Picked up the other grid, and that’s when I saw it: The wind hadn’t merely blown over the square of lights – it had snapped the metal structure in half, down there at the bottom. Fixable, perhaps, but beyond my comprehension. Glumly I left, leaving it broken.

There’s a metaphor in there somewhere.

Eastern Michigan alum Charlie Batch offers QB $1M to transfer to EMU

An Eastern Michigan alumnus with a lot of money, former NFL quarterback Charlie Batch, has offered the previously mentioned Caleb Williams a $1 million NIL deal to transfer to Eastern Michigan. That’s legal, according to NCAA rules, near as I can tell.

When the NCAA announced its NIL change, opening up the free market for players, we knew this would happen. Well, some of us did. In the black-or-white world too many find easier to navigate, NIL was never going to be a threat to college sports. Here’s a burger endorsement for Trayce Jackson-Davis. There’s an autograph session for Michael Penix Jr. Those guys are already on campus. It’s pocket money. What’s the harm?

Right.

More Doyel on NIL:

October 2019: NCAA chaos coming after California creates NIL law

April 2020: NCAA softens stance, and here comes the wild wild west

July 2021: NCAA, Indiana General Assembly ignore coming NIL craziness

Now we have a rich booster publicly offering a player $1 million to switch schools, and soon the offers will be made under the table, before a player even thinks about entering the transfer portal. You can see that coming. Where does it go from here? Don’t know. But know this: It’ll go somewhere.

At Texas, rich boosters are enticing high school kids to Hook ‘Em by pledging $10 million in seed money – consider it an endowment – into something they’ve called the Clark Field Collective. NIL was never supposed to be used as a recruiting tool, but here we are. If someone in Texas could find a way to effectively overturn Roe v. Wade, as someone in Texas did, well by golly they were going to find a way around NCAA recruiting rules.

That's Texas. What will be Texas A&M's counter proposal? We’ll see what’s what, but you know Alabama and LSU and Ohio State boosters are about to get serious. Texas and former EMU quarterback Charlie Batch have shown the way toward chaos, which is where this was always going to go. Seems like we’re getting there ahead of schedule, but that’s the world for you: Why ruin something tomorrow that you can ruin today?

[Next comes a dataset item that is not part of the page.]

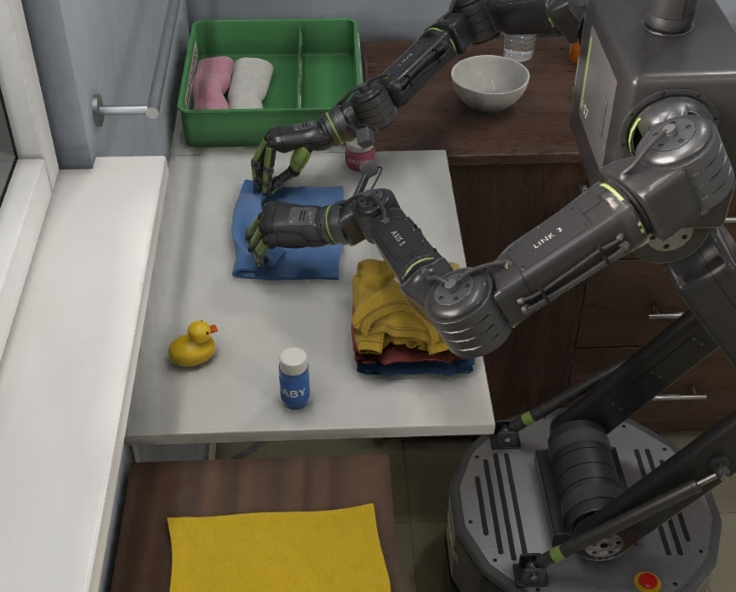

It’s up to the NCAA to make sense of Batch’s $1 million indecent proposal and the Clark Field Collective’s $10 million slush fund, but the NCAA is terrified. The folks at 700 W. Washington St. have big salaries and a beautiful view of the White River, with just one way to keep them: Don’t rock the boat. The biggest college football schools have been itching to break away from the NCAA for years, wanting all of the college football postseason revenue for themselves. If that means pocketing much of that $11 billion March Madness TV contract, destroying the NCAA Tournament along the way, well, things happen.

The NCAA is powerless to stop college football from ruining itself, is my point, and may not have the stomach to try.

College football is fine, today. You understand that distinction, right? Today, with Alabama and Georgia preparing to play for the 2022 national championship, with the eyes of the world on Downtown Indy – the world will love what it sees – college football seems better than ever.

But the winds are blowing. College football is starting to shake. And there’s not enough sand in those bags.